We played one more short set with Bat Makumba right at the end of the evening. It was so sweet. This time the tempo was soft and swinging and beautiful and danceable. It was just right. Everybody was so happy.

Thursday, February 14, 2008

Oh, THAT caixa pattern

... And back to my music life in Portland. I've been feeling very disconnected from my life here in Portland, till Carnaval ended, and now suddenly I'm ready to get playing again. I think part of my mind was still in Brazil. And, I was sick for weeks. And, I had to move apartments (I always underestimate how many weeks moving really takes). But also I'm still coming out of the tail end of my horrific work schedule last fall, which had me SO badly blasted I am still only now catching up. And one of the worst parts about it was, NO time to practice, NONE. I have had a very sickening sense of backsliding musically. It has been almost nauseating to me to feel my musicality fading. It bugs me when I am falling asleep at night, and thinking about my life; it bugs me a lot.

So, finally back in action this week! First time in months!!! First up, Lions.

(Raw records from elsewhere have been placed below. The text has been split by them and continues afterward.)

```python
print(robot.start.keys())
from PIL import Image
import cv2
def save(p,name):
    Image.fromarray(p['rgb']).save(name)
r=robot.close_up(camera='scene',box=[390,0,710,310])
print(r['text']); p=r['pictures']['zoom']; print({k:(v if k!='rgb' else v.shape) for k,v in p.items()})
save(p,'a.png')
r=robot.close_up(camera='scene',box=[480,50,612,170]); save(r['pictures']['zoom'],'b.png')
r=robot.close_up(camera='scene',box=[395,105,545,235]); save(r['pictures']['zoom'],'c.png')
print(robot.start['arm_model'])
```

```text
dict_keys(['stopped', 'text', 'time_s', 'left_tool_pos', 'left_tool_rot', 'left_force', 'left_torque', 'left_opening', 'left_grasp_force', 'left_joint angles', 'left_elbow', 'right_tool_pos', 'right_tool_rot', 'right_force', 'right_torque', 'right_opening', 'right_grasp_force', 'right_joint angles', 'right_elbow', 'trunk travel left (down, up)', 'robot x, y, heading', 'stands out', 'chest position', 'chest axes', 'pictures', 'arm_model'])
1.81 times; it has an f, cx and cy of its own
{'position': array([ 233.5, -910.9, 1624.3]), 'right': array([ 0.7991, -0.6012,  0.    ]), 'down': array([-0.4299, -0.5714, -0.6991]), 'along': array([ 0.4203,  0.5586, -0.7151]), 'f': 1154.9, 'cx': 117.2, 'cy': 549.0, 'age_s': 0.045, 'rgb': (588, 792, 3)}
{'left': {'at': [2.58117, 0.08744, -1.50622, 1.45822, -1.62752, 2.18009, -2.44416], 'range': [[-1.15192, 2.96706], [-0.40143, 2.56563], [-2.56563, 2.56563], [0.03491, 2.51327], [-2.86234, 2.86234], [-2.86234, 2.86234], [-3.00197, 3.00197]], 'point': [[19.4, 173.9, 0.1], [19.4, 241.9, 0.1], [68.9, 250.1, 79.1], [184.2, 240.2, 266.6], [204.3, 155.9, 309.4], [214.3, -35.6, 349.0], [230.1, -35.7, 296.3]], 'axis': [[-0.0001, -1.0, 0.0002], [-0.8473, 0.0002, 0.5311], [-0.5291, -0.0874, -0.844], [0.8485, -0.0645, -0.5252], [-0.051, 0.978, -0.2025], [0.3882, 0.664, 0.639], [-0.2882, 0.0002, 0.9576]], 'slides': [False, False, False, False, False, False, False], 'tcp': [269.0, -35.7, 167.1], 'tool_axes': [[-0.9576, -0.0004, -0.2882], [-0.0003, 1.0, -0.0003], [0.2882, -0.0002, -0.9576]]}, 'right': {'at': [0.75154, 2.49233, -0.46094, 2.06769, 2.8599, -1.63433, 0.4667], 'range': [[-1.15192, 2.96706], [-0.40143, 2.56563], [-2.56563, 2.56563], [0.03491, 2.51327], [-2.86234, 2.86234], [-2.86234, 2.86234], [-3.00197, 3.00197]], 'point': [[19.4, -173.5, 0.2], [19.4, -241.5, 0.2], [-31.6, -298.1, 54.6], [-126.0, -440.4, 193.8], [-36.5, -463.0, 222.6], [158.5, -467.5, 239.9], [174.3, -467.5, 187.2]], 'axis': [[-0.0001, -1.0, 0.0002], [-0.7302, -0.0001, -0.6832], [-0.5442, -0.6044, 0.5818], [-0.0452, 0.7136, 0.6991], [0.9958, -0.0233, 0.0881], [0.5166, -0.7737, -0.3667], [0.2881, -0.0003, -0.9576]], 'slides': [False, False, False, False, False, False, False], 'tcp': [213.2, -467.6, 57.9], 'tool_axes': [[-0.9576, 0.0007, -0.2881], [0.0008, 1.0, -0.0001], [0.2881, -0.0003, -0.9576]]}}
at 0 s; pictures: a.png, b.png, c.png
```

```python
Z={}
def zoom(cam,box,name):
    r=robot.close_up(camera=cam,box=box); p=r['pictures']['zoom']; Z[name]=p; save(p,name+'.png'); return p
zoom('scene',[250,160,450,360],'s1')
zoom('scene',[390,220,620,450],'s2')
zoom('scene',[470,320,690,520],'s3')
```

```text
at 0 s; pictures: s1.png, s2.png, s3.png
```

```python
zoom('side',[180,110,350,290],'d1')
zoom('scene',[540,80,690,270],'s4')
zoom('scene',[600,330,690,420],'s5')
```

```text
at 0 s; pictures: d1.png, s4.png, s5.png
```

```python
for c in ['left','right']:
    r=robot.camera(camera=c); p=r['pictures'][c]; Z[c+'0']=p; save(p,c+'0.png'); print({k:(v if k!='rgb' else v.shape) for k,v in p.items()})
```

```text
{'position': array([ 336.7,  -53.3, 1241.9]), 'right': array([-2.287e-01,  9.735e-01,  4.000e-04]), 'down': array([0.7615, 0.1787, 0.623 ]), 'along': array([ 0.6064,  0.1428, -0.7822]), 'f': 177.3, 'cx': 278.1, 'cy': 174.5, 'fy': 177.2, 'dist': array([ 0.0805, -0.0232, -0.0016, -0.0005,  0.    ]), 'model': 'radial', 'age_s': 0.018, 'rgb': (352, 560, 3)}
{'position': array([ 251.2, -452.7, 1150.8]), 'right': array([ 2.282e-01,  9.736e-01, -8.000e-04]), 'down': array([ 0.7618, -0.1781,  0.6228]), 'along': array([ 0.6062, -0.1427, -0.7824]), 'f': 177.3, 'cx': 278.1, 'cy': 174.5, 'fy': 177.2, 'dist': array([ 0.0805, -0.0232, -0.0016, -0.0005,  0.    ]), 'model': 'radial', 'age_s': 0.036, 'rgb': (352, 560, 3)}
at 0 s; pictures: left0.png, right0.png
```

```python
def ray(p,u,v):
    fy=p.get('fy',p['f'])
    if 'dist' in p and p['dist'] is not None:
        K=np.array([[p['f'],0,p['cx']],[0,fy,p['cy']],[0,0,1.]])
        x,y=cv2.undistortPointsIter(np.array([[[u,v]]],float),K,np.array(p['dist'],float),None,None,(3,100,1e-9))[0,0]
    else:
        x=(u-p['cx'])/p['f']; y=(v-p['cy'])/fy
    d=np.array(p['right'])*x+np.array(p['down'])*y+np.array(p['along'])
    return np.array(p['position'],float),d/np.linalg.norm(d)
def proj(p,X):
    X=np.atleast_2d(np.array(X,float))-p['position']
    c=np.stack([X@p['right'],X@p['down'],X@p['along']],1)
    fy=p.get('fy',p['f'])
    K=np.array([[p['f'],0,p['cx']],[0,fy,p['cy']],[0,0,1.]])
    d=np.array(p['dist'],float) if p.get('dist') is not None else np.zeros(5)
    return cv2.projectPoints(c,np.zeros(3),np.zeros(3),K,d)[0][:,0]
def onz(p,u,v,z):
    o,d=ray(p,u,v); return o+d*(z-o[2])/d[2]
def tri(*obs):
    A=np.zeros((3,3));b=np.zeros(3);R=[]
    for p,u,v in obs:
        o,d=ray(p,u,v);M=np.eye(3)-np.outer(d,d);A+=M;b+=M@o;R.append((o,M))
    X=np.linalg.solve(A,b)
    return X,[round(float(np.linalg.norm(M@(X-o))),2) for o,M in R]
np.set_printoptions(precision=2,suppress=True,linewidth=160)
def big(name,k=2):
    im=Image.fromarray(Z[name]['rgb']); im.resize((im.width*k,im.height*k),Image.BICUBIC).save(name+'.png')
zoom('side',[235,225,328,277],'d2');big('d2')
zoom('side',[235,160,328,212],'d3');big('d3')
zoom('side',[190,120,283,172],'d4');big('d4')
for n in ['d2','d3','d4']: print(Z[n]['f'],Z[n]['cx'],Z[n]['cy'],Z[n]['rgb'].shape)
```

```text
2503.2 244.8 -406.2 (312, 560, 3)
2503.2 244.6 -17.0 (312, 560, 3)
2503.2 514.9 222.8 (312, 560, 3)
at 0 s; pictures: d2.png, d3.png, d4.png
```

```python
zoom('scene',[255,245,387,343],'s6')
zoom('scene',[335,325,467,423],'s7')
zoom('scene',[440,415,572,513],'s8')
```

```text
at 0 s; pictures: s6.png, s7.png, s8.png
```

The Lions are in a temporary reprieve from their leadership crisis of last year, Randy having reappeared to do most of the leading, and Brian back in town for a month too! Lions have a string of gigs this week, and last night's was one of those odd school shows, a multicultural fair with us playing in the gym...hordes of preteens running around in little packs, yikes... the basketball hoops right overhead. Many of us Lions were suddenly a bit shellshocked by memories of high-school gym ("I remember when that 3-point line seemed so far away, back then..." "Yeah, and I remember how when they used to hang me by my underwear from the basketball hoop every day, the hoop seemed so high, back then ....").

Anyway. The Lions did good, the dancers were lovely, but I played like SHIT. I was COMPLETELY DISGUSTED with myself. And this was after having been fairly disgusted w/myself already at Sun and Mon rehearsal. I was on caixa at first, which is not my usual instrument, and - my fault, I shouldn't have volunteered to be an alternate caixa player because I really don't know some of the breaks yet. I know it's ok to lay out of the breaks, I know I was useful anyway (I was the only caixa for the 4 surdos on the left side). But I still just felt so irritated with myself. Constantly glancing over at Sue to see whether we were still in Mocidade or Viradouro, or if they'd switched to the press roll or some goddam other bizarre pattern, oh, riiight, Mangueira version 3 with that funny buzz when we come of THAT break.... I can pick patterns up on the fly pretty fast, but I would rather know that they're coming!

For the second half, I was on timbal, and, well, on timbal, it's not that I've backslid, it's more like I never forward-slid in the first place!

But, NOW THAT I FINALLY HAVE SOME TIME, this week, for the first time in six months, I have time to practice. So I zipped home after the gig, locked myself in the basement and put in a good solid hour on timbal and two on caixa. It felt fabulous to break down the caixa patterns and really work on it again. And I was able to go to bed NOT fully pissed at myself, which was good.

And I've got plenty to practice for. Saturday will be a monster day - I'm supposed to lead a rehearsal of the new girl's group Samba Gata, and then go to my first rehearsal of Axe Dide, and from there straight to a big Lions gig that night opening for Bat Makumba. Time to WORK. If I want to not play like crap again, I have to WORK AT THIS. Work HARD.